Une écrasante majorité (24,3 millions) des IVG réalisées dans des conditions suboptimales ont lieu dans des pays en voie de développement, constate le premier auteur, le Dr Bela Ganatra, du département de la santé reproductive et la recherche de l'OMS, et ses collègues. Les auteurs estiment que 49,5 % des IVG pratiquées dans les pays en développement ne sont pas réalisées dans de bonnes conditions, contre 12,5 % de celles qui sont pratiquées dans les pays développés. Seuls le sud de l'Afrique, l'Asie de l'Ouest et du Sud Ouest présentent des taux d'IVG correctement réalisés supérieurs à 50 % – dans l'ensemble de l'Afrique, seulement 25 % le sont. Dans les pays développés, la quasi-totalité des IVG sont effectuées dans de bonnes conditions sanitaires, à l'exception notable de l'Europe de l'Est qui affiche un taux d'IVG non sûres de près de 20 %.

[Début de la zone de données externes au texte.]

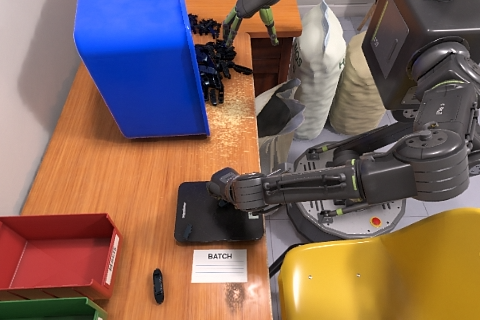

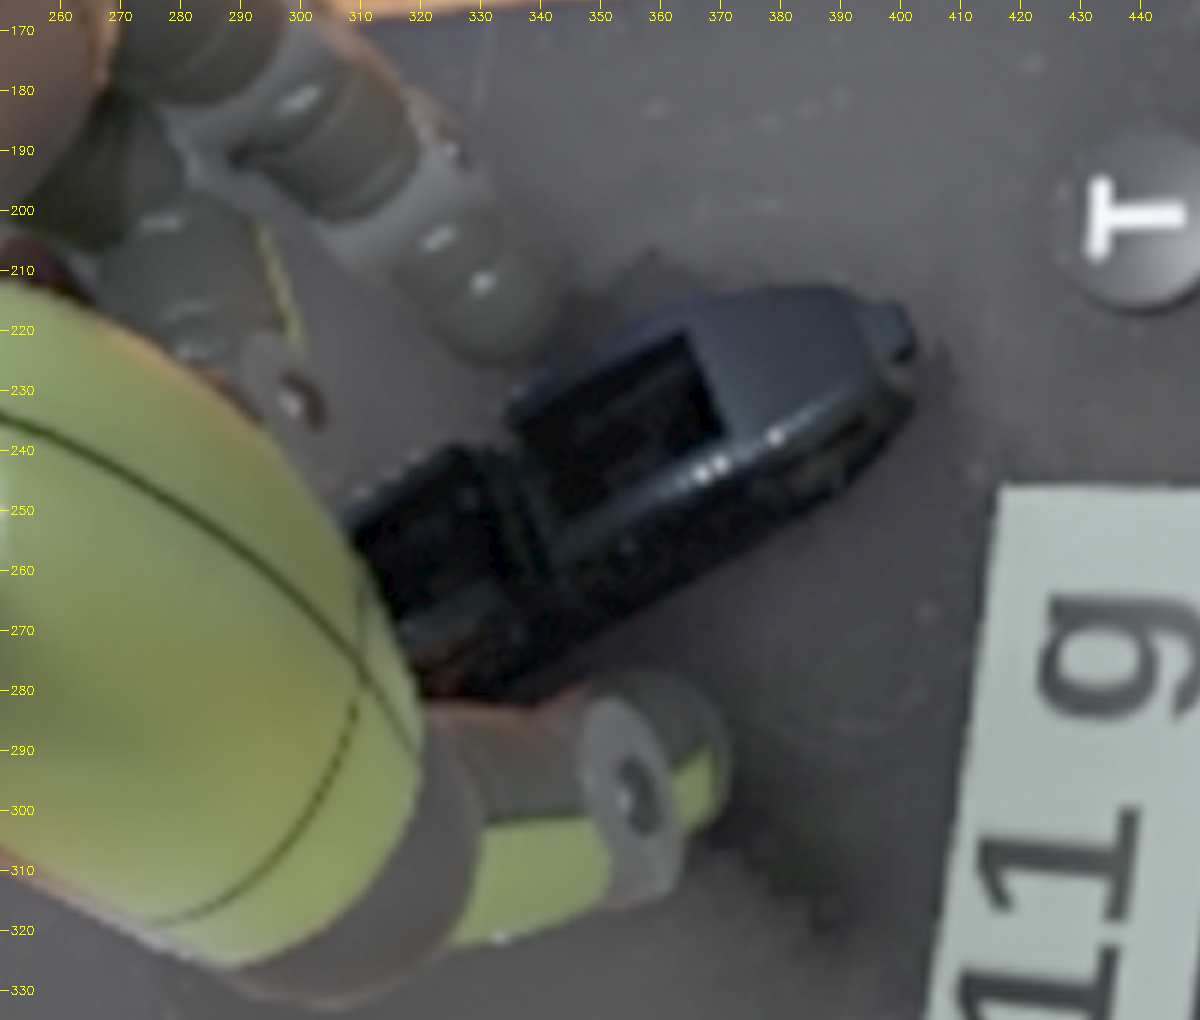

Le misoprostol de plus en plus utilisé

La définition apportée il y a 25 ans par l'OMS à une IVG « non sûre » est la suivante : « une procédure d'arrêt de grossesse réalisée par un individu n'ayant pas la formation nécessaire ou dans un environnement non conforme aux standards médicaux minimum ». Depuis, l'évolution des techniques, et notamment l'apparition de technologies plus accessibles comme des kits d'aspiration manuelle avec mifépristone et misoprostol (ou misoprostol seul) ont rendu la réalisation d'IVG dans de bonnes conditions plus accessibles, y compris pour des non personnels médicaux non-médecins.

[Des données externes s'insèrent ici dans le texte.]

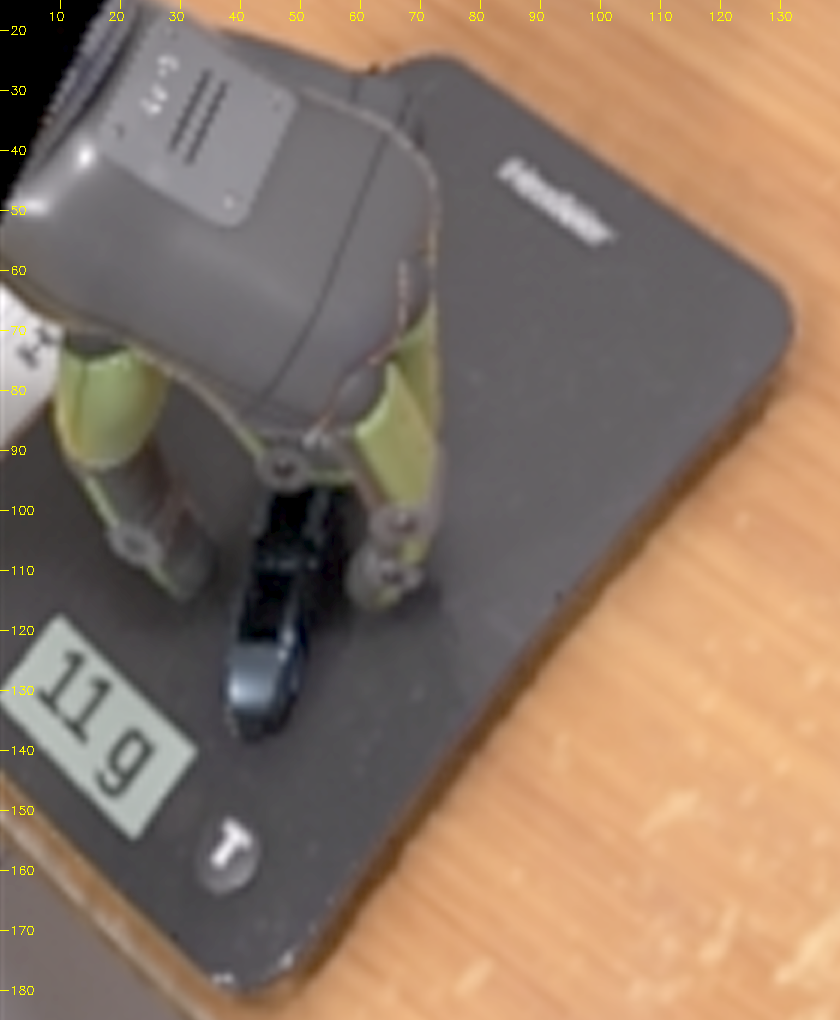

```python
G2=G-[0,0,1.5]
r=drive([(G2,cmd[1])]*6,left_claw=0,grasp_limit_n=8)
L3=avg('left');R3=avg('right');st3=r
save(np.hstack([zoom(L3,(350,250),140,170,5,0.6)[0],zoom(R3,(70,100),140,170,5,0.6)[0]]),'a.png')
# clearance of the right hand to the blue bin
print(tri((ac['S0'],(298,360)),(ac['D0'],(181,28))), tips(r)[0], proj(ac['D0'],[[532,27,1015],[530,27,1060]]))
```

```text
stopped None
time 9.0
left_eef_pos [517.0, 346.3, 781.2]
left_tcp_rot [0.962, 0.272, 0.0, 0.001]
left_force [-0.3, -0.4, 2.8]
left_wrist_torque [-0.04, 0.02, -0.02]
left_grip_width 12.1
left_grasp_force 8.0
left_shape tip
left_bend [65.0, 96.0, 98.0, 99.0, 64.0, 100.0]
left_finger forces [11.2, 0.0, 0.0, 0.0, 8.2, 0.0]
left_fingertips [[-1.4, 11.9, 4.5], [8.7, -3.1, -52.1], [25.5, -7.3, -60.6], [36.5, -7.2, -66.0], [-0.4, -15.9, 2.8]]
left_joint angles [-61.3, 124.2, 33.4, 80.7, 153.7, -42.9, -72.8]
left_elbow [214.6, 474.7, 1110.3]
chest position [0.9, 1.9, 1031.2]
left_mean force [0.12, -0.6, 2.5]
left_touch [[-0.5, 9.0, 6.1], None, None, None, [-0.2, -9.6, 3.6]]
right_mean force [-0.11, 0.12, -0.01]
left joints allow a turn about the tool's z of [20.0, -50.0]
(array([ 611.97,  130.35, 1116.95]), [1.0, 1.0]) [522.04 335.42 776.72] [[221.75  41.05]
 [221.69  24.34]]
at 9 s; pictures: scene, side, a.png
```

Entre 2008 et la période couverte par cette nouvelle étude, les avortements par auto-administration de misoprostol, en dehors de tout contrôle médical, ont augmenté dans les pays où l'accès à l'IVG est restreint. Cette dernière solution, bien que non sûre, représente toutefois une amélioration comparée au recours à des solutions invasives sans supervision médicale qui constituaient auparavant la seule solution possible.

L'Afrique, lanterne rouge

L'étude divise donc les IVG non sûres en deux catégories : « peu sûres » (30,7 %, IVG pratiquée par un professionnel entraîné dans de mauvaises conditions, ou par une personne non formée mais recourant à une méthode peu risquée comme le misoprostol) et « très peu sûres » (14,4 %, personne non formée et usant d'une méthode dangereuse comme l'introduction d'objets). Cette stratification en 3 catégories permet de distinguer les régions où les risques sur la santé des femmes recourant à l'IVG sont les plus préoccupants : Afrique de l'Est, Afrique centrale et Afrique du Nord.

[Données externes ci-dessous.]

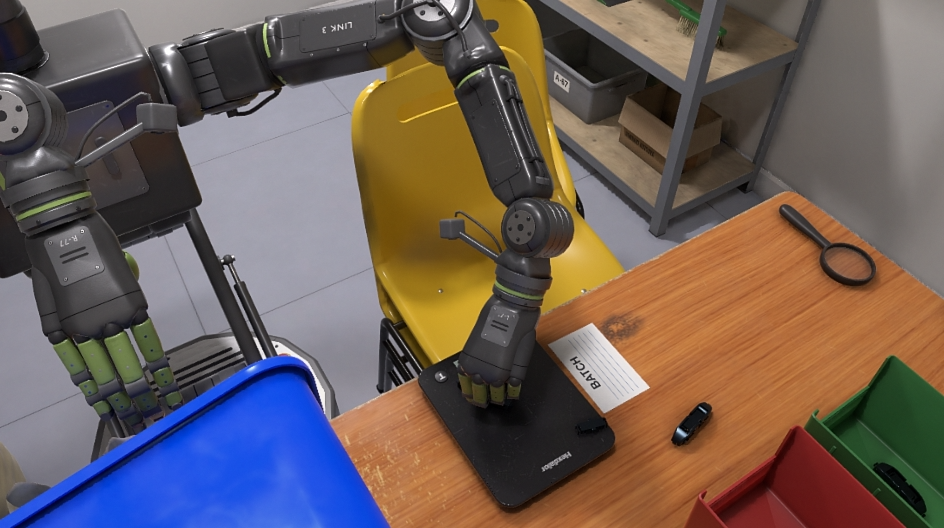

Parmi les facteurs qui expliquent les mauvaises conditions de réalisation d'une IVG, les auteurs citent l'existence de lois restreignant l'accès à l'IVG, le statut socio-économique de femmes et la stigmatisation existant autour de l'avortement. Ils notent aussi une corrélation entre le taux d'IVG correctement réalisées et l'accès à la contraception ou encore le niveau d'égalité entre hommes et femmes.

Les auteurs se sont appuyés sur des données empiriques issues de nombreuses sources : 16 enquêtes démographiques ou sur la santé reproductive menée dans 15 pays, les données officielles des 23 pays en mesure de les fournir, et 39 études menées dans 24 pays. Ils ont ensuite appliqué un modèle mathématique statistique. « Des efforts sont nécessaires pour améliorer l'accès à l'IVG dans des conditions sûres, surtout dans les pays en développement », concluent les auteurs qui déplorent le « manque de données empiriques ».